The engineer died four years later of a clot in the brain and the first husband died too, killed during the peasant uprising in Akkar, and Salma had to swallow all these bitter pills at one go.
“I don’t know how to say this, but I never forgave her,” said Hend. “I lived all on my own. She put me in the Zahret el-Ehsan school as a half-boarder. I lived with the orphans who walk in funeral processions to collect donations and only went home at night. I’d come home with my eyes half closed and when I opened them again I’d find my mother had taken me back to school.”
“Childhood memories aren’t the story,” said Karim. “Childhoods are just scraps of memories that we patch together later to make up our story when we’re grown.”
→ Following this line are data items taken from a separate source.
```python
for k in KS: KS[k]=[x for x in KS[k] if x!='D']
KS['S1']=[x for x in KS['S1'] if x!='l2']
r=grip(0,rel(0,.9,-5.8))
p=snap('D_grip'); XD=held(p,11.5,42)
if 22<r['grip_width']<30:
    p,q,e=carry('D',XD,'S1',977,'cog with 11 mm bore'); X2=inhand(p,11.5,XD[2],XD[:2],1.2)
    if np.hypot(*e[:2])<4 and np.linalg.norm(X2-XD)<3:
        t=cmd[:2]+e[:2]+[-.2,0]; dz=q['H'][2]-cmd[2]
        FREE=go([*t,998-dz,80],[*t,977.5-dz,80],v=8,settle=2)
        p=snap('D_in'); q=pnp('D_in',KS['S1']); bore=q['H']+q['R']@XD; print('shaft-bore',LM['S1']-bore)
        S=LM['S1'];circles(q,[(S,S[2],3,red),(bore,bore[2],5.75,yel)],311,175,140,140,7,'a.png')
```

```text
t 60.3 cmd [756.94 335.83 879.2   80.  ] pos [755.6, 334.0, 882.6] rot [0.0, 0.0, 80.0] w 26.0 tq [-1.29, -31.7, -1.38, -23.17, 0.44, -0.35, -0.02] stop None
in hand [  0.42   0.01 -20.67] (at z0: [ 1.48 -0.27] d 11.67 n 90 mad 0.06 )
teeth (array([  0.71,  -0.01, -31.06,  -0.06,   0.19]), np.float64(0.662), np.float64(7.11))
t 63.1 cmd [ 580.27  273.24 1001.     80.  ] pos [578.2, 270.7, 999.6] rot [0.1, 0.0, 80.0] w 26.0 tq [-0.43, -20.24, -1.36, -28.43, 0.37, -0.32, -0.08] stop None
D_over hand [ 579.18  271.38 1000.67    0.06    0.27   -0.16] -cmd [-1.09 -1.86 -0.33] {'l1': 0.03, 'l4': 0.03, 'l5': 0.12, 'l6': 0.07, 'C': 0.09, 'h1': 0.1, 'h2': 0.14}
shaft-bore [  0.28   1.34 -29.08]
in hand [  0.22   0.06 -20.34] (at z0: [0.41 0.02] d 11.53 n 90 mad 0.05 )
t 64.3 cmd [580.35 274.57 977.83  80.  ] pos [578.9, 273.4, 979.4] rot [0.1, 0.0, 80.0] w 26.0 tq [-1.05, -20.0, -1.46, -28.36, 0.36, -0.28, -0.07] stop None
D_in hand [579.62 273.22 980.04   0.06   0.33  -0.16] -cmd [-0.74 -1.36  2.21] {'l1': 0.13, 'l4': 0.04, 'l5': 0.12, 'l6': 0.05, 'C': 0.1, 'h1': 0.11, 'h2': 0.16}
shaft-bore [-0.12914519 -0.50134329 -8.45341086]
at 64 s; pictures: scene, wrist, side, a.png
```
The first time Hend told him the story and said how her mother had put her in the boarding school so she could live her life the way she wanted and work in the office of Samir Yunes, the lawyer, he assumed that the woman, who was still a girl, had abandoned her daughter to be free to pursue her romantic involvement with “Uncle Samir,” as Hend called the lawyer. But the second time Hend told the story, she told it differently. She said her mother had gone to the lawyer to recover her rights to her three children and that she, Hend, had been jealous of her three brothers, whose pictures she’d never seen; that her mother had spent all her time finding people to intervene with Sheikh Deyab Abd el-Karim to allow her to see the boys; and that she’d tried to get in touch with her father to help him. The latter had told the young lawyer from Tripoli, whom Maître Samir had sent to see him, that his daughter was dead, that he was condemned to live in shame, and that he hadn’t seen his grandchildren since the day she’d run off with the engineer, because he no longer dared leave his house.
Hend said her mother had suffered greatly. She’d gone to everyone, had behaved like a mother bereaved, and had refused for the rest of her life to stop wearing her mourning clothes. When Uncle Samir asked her once, as he ate lunch at their apartment, why she didn’t stop wearing mourning clothes — seeing the man had died five years earlier — she said she wore black for herself, because she couldn’t see her children.
Hend said her mother had spent her life chasing a mirage, while she had spent her childhood jealous of her three brothers.
“My mother never stopped talking about them. The tears would run down her cheeks even though she wasn’t crying, and she’d talk of the three white moons, so beautiful that their light dazzled people, and she’d give me strange looks as though I was the one keeping her from them. I’d feel, I don’t know … I’d feel as though the night had stuck to my skin and I’d hate myself because I wasn’t white like my mother or the three moons.”
The third time, she told him how her mother was forced to work in the lawyer’s office from dawn till dusk to make an honest living. “The money she inherited from my father ran out and she had no choice. My mother had learned how to type and went to the lawyer who’d been kind to her from the beginning and had tried to help her get her boys back. She worked for him for the rest of his life and became more than a secretary. If it hadn’t been for him, God rest his soul, we would have died of hunger.”